There have been, in between, multiple smatterings of how I ignore her and obviously don't care because I occasionally don't immediately and effusively respond to emails. In between, we get along smashingly, and I actually really do like and enjoy her.

What I find frustrating is that it's so kind of easy and simple for people on the outside to say "Your mom's a crazy asshole, why do you have anything to do with her?" or "Why do you let it get to you?" But somehow it being your actual mom makes it much, much harder to disentangle yourself on the inside or outside.

Dw3t-Hthr said...

I don't get along smashingly with my mother, but I allow her to live in the illusion that we have a lovely close and intimate relationship because I can't bear the dwamas. So, yeah, the crazy.
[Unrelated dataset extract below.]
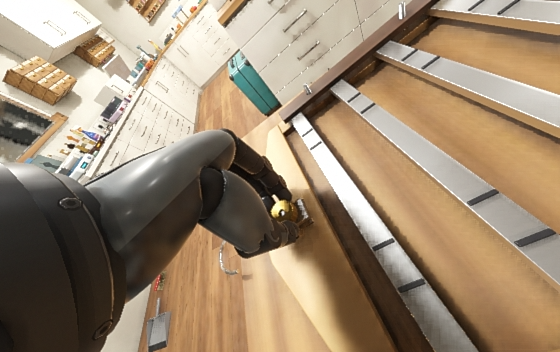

What I find frustrating is that it's so kind of easy and simple for people on the outside to say "Your mom's a crazy asshole, why do you have anything to do with her?" or "Why do you let it get to you?" But somehow it being your actual mom makes it much, much harder to disentangle yourself on the inside or outside.

Yeah. So much so.

I was actually talking with my shrink today about how I sometimes wish my mother would do something totally atrocious so I felt I had sufficient reason to say "Get the fuck out" and hold to it -- because right now it's all this complicated psychological tangle of messiness and I am so not sure where to draw the lines....

Tajavi said...

Hi, I just wanted to post and say that I can kind of relate. I know what you mean about going through a phase where she makes it clear you, and your choices, are just not acceptable...but as soon as you get involved in something she wants to drink up through you, the seduction begins again.
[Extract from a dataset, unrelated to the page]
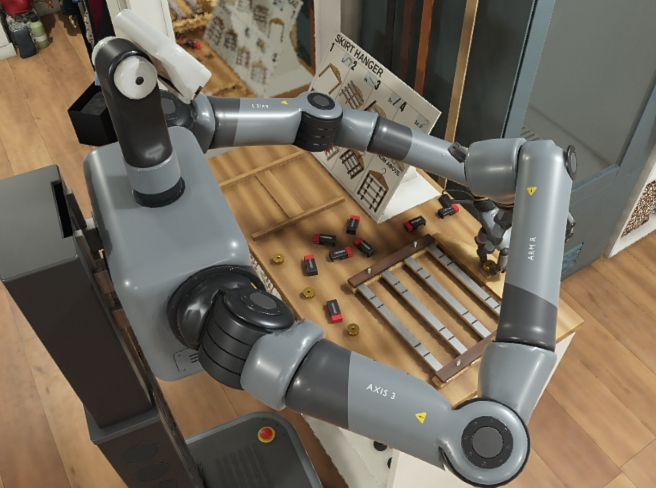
My mom does that crap all the time. When I'm doing something she's not interested in, she's amusedly contemptuous. When I'm doing something she disagrees with, she needles constantly, trying to "understand" (as though I should agree that her understanding is required!).

But as soon as I get involved with something she wishes to be a part of, she just presumptuously steps inside my guard, as though my entire personality and headspace were nothing more than a campground for her to periodically occupy.

I wish there was such a think as a mental douche...

Anonymous said...

I don't know you, but thanks for posting this...it sounds so similar to how my dad is and it is good to know I am not alone in dealing with such a crazy parent without quite having the will to just cut off contact.